Hay un día especial para recordar -a los habitantes de la Tierra- que no hay que esperar a que se produzca un desastre para valorar y proteger la vida como corresponde. Que somos únicos, que no hay remplazos y que, aún, queda mucho por hacer para disminuir la mortandad a causa de eventos de origen natural o provocados por el accionar humano.
El 13 de octubre es el Día Internacional para la Reducción de Desastres, designado por la Asamblea General de las Naciones Unidas, propiciando la construcción de una cultura mundial de la prevención y mitigación de riesgos.
Este año, el lema “Vivir para Contarlo”, es el impulso que nos debe conducir a emprender más acciones para reducir la mortalidad en nuestro mundo.
“Según el Centro de Investigación sobre la Epidemiología de los Desastres (CRED-Bélgica), la tasa de mortalidad promedio que se registró entre 2005 y 2014 en el ámbito mundial, fue de 76.424 muertes anuales.

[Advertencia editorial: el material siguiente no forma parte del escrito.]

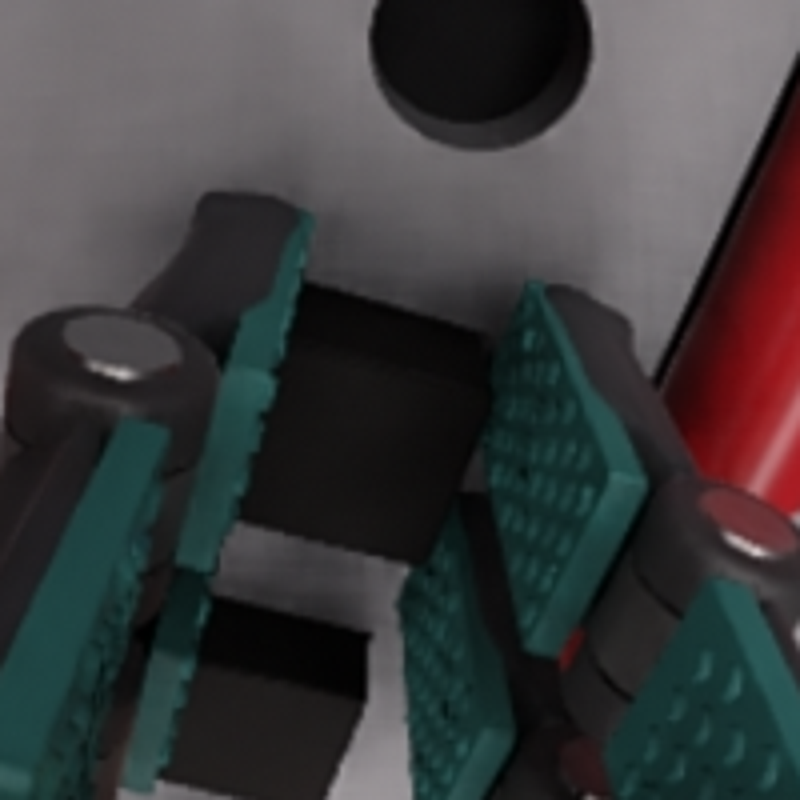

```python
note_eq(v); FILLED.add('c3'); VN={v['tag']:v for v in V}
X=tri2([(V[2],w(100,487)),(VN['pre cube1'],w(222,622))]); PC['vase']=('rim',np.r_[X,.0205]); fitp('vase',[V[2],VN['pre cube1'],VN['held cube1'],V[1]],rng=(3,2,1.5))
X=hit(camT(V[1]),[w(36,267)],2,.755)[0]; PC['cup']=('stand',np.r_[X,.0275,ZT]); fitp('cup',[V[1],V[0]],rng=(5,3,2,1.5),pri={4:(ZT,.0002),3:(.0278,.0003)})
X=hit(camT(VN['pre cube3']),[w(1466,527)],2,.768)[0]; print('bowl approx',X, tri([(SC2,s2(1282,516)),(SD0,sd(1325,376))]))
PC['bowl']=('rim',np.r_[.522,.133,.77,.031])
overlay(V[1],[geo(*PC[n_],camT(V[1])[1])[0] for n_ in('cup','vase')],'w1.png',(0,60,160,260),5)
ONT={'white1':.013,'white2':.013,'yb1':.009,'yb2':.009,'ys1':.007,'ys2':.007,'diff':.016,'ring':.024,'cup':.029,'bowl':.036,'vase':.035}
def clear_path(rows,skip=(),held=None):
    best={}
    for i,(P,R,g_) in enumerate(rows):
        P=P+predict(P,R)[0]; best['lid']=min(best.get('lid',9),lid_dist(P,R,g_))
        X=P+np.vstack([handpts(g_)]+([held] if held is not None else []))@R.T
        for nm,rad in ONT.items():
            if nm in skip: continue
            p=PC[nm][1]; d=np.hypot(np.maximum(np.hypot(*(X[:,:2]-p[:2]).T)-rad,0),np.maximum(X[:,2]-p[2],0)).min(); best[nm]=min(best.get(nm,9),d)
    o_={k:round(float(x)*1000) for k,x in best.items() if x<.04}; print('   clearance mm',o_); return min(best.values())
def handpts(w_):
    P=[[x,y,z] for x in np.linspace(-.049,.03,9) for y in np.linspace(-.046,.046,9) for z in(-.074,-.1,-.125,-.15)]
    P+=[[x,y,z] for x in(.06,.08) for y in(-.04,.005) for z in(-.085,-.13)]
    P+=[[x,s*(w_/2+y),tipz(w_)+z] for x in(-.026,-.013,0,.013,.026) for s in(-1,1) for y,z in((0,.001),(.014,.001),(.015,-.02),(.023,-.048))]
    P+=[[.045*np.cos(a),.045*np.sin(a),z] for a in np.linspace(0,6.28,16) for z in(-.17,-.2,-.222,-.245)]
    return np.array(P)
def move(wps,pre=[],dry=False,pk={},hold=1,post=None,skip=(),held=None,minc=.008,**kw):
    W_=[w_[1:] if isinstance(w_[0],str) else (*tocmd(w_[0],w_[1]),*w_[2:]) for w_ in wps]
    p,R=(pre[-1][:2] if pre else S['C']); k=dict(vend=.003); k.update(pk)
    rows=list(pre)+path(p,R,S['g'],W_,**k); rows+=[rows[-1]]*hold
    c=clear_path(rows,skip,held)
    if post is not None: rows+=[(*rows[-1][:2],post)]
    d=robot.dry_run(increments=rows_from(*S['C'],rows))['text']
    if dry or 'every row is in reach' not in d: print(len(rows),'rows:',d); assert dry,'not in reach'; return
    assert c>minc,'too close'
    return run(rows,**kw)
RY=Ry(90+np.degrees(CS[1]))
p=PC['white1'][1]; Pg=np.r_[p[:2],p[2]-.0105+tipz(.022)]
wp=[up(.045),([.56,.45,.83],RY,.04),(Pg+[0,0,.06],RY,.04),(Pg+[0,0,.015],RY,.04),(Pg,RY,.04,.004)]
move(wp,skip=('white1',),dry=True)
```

En 2015, el CRED registró 22.773 muertes para ese año”.
Estas cifras nos permiten ver, aproximadamente, que tenemos que continuar implementando acciones cada vez mejor planificadas para la reducción de nuestras vulnerabilidades, desde una gestión integral del riesgo. Se puede evitar tanto sufrimiento, tantas pérdidas de vidas. Las comunidades, cada persona, cada organización pública o privada, deben tener una clara y precisa información sobre las amenazas a los que están expuestos, de modo que puedan cambiar sus actitudes y conductas y, en consecuencia, ser individuos y organizaciones más resilientes.
El Sr. Robert Glasser, jefe de la Oficina de Naciones Unidas para la Reducción de Desastres -Unisdr- ha expresado que “a pesar de los muchos éxitos logrados, todavía hay demasiadas vidas que se pierden en eventos previsibles por no poder utilizar sistemas de alerta temprana, aprender las lecciones de eventos anteriores y captar la creciente amenaza del cambio climático y sus efectos en los eventos meteorológicos extremos, tales como tormentas, inundaciones y sequías”.
Cuando las naciones y las comunidades están preparadas para enfrentar los impactos de cualquier desastre, pueden disminuir las tasas de mortalidad, recuperarse más rápidamente, seguir avanzando con los objetivos de desarrollo sostenible y adaptarse mejor al cambio climático.
Es una tarea de todos, un trabajo en equipo que convoca a cada sector de la vida cotidiana a comprometerse con la reducción del riesgo de desastre.